In his pro se brief, defendant argues that the second paragraph of instruction No. 18 improperly shifted the burden of proof on the issue of intent and deprived him of his right to due process. The challenged portion of instruction No. 18 reads:
The law presumes that a person intends the ordinary, natural and probable consequences of his voluntary acts. This is a disputable presumption and may be overcome by evidence to the contrary.
(Italics ours.)
Although Washington courts often have sanctioned the use of a "natural and probable consequences" instruction, State v. Kroll, 87 Wn.2d 829, 558 P.2d 173 (1976); State v. Louther, 22 Wn.2d 497, 156 P.2d 672 (1945); State v. Osborne, 18 Wn. App. 318, 569 P.2d 1176 (1977), recently we expressed doubt concerning the advisability of using this type of charge. State v. Vandiver, 21 Wn. App. 269, 584 P.2d 978 (1978); see also WPIC 6.25, comment, 11 *335Wash. Prac. 84. Defendant contends that the problems inherent in using a natural and probable consequences instruction are magnified in this case by the inclusion of the italicized language, which he asserts could be interpreted as requiring him to disprove that he intended to kill VanRite. See United States v. Barash, 365 F.2d 395 (2d Cir. 1966). We disagree with defendant's analysis and find that a more reasonable reading of the second paragraph of instruction No. 18 is that it merely informs the jury of an inference, "permissive presumption," which can be drawn from the proven facts. State v. Osborne, supra; W. LaFave & A. Scott, Criminal Law § 28, at 203 (1972). As stated in Osborne at page 325:
[Under this type of instruction] if it is proven beyond a reasonable doubt that the accused voluntarily committed an act, then the jury is allowed to determine what the natural and ordinary consequences of the proven act are, and they may infer that the accused intended those consequences. The fact presumed follows beyond a reasonable doubt from the proven fact. The burden of proof of an element of the crime is not shifted to the accused, and the trial court did not err in giving the instruction.

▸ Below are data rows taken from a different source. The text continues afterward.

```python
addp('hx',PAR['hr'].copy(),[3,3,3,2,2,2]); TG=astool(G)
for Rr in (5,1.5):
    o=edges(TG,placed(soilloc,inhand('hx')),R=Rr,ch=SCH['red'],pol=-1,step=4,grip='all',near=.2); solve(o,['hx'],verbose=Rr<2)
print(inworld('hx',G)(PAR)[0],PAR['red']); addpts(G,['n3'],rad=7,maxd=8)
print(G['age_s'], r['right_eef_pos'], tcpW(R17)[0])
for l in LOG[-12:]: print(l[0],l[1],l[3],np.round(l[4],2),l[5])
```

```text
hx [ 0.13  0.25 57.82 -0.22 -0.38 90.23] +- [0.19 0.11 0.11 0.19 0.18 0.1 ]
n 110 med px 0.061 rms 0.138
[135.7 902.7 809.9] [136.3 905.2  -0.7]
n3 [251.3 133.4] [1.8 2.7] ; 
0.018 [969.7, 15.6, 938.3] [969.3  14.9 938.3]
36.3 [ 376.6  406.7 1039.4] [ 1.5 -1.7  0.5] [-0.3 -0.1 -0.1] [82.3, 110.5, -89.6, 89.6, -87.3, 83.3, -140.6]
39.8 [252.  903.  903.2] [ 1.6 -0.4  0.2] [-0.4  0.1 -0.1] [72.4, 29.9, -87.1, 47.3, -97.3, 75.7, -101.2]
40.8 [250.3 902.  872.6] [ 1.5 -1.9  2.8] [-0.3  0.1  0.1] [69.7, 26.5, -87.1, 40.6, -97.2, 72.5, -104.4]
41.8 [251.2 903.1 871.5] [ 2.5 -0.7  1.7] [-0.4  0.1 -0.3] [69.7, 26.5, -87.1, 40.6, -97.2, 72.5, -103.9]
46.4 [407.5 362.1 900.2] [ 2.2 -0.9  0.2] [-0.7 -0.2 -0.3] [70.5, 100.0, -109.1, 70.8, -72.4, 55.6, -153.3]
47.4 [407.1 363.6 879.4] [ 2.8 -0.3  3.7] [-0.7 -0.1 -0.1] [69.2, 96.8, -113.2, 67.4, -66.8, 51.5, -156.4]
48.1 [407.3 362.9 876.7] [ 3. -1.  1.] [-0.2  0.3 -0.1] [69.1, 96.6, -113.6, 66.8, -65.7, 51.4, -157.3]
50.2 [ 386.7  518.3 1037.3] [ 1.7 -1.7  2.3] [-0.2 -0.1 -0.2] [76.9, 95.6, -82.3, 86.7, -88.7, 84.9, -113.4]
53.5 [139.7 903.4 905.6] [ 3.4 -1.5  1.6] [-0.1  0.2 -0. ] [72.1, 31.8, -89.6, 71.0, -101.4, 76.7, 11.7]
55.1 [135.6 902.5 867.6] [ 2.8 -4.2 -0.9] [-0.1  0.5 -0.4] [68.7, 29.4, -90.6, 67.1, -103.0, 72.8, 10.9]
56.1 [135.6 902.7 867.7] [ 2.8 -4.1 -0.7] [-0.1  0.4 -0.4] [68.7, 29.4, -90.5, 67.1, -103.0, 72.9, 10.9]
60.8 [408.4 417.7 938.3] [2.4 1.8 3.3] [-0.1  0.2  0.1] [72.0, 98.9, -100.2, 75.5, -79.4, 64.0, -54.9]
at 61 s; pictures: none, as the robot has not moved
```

Even if we assume that defendant's interpretation of the italicized language is correct, we are convinced that any error incurred by the use of this instruction is harmless. The jury was given two general instructions regarding the State's burden of proving guilt beyond all reasonable doubt. In addition, it was informed of the elements of the crime of second-degree murder and told that the State must prove beyond all reasonable doubt the truth of each element. Finally, the first paragraph of instruction No. 182 quite *336clearly demonstrates that the "natural and probable consequences language" was merely intended to inform the jury of a pérmissible inference that could be drawn from evidence of the acts. Although we again wish to express our doubts as to the usefulness of any "natural and probable consequences" instruction, we find defendant was not prejudiced by the second paragraph of instruction No. 18.
Judgment affirmed.
Pearson, C.J., and Petrie, J., concur.
Reconsideration denied January 31,1979.
Review granted by Supreme Court April 20,1979.
Before this court had the opportunity to consider defendant's direct appeal, defendant filed a personal restraint petition pursuant to the provisions of RAP 16.3 et seq. For the convenience of the court and the parties, the two matters have been consolidated.
The first paragraph of instruction No. 18 states:
'The intent with which an act is done is a mental process and as such generally remains hidden within the mind where it is conceived and is rarely, if ever, susceptible of proof by direct evidence, but must be inferred or gathered from outward manifestations by the words or acts of the party entertaining them, and the facts or circumstances surrounding or attendant upon the act with which it is charged to be connected.”